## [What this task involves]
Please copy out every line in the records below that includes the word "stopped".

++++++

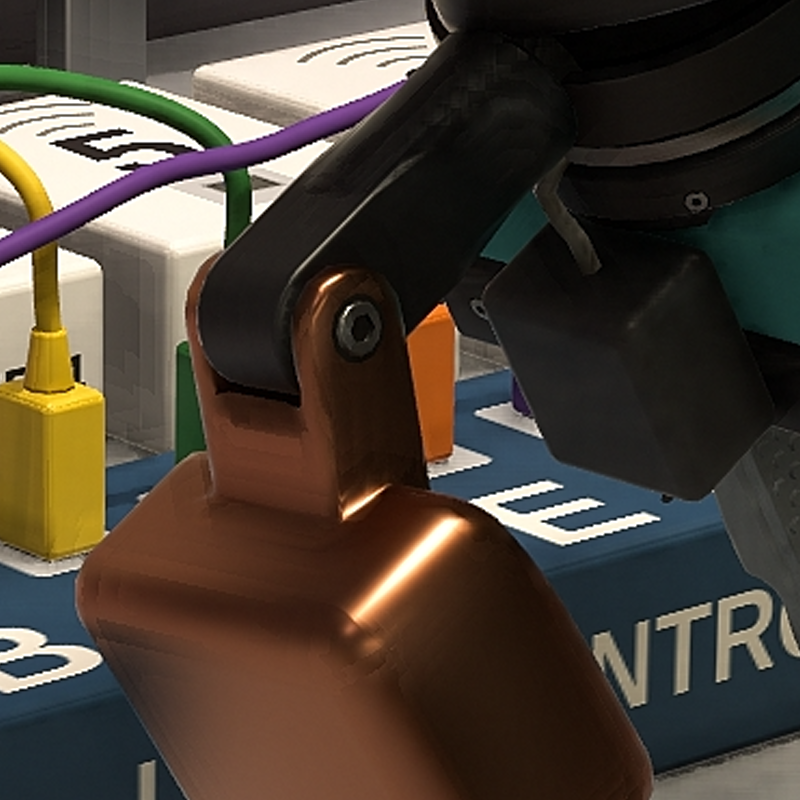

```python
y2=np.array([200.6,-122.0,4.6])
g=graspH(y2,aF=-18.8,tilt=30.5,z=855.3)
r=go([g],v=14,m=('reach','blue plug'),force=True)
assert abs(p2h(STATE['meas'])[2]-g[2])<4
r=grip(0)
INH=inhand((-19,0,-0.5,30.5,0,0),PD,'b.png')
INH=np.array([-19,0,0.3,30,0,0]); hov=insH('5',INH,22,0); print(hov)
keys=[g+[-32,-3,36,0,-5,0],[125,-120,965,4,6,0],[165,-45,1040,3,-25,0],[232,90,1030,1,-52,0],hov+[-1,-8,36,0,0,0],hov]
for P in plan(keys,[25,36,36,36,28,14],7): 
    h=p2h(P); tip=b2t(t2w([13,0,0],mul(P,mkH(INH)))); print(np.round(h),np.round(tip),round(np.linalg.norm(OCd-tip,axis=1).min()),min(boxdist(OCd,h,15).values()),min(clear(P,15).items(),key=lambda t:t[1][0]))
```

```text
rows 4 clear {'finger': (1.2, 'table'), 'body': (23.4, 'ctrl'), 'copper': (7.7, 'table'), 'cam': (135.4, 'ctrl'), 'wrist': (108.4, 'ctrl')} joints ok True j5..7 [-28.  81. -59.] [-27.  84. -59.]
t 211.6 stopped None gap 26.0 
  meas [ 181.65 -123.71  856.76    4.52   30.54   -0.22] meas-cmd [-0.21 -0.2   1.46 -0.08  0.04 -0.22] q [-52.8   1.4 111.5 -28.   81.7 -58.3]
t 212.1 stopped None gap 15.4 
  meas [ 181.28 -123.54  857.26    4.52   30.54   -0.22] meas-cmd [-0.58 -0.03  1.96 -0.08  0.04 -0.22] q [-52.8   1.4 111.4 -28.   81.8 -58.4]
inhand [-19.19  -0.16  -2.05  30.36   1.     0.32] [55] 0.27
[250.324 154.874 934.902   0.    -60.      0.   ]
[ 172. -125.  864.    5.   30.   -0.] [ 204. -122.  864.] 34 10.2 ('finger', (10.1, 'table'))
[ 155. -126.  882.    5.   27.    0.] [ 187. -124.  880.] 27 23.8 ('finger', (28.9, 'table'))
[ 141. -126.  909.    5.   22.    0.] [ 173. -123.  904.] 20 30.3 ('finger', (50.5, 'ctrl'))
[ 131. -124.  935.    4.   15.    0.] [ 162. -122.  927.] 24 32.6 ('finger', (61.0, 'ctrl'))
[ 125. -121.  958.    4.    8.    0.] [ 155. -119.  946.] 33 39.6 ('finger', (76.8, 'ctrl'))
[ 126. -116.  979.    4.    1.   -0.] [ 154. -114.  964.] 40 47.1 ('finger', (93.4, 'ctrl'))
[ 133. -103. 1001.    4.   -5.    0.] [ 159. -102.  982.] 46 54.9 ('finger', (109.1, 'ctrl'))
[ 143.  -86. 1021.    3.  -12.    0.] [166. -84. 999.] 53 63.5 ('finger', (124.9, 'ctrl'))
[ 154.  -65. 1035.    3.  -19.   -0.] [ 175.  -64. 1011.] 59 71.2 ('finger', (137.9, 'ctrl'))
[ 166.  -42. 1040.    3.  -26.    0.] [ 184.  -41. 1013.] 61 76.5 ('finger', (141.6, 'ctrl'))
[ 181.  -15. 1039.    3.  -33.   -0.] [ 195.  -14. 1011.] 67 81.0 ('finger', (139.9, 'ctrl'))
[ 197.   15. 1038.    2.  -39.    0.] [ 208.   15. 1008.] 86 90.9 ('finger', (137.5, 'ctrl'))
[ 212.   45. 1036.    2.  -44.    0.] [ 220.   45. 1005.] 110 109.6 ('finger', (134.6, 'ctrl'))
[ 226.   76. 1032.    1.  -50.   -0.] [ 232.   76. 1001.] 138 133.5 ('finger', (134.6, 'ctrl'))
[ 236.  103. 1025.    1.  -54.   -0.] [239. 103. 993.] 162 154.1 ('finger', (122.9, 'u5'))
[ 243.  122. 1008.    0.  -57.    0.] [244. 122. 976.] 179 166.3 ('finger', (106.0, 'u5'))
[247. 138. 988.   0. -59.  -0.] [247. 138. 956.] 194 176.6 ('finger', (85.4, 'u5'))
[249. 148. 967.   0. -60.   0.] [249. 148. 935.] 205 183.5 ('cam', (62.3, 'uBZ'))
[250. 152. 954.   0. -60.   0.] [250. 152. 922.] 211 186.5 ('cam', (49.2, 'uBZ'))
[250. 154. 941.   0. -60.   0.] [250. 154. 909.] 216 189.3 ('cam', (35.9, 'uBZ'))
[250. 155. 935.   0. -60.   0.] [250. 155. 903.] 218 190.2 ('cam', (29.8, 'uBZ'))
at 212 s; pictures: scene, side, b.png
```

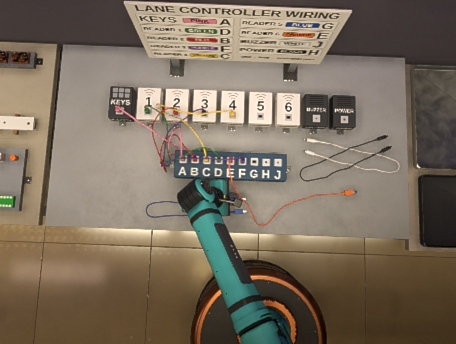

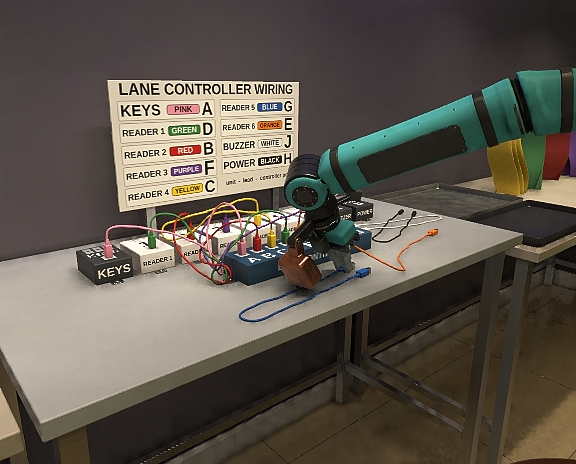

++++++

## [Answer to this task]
t 211.6 stopped None gap 26.0 
t 212.1 stopped None gap 15.4 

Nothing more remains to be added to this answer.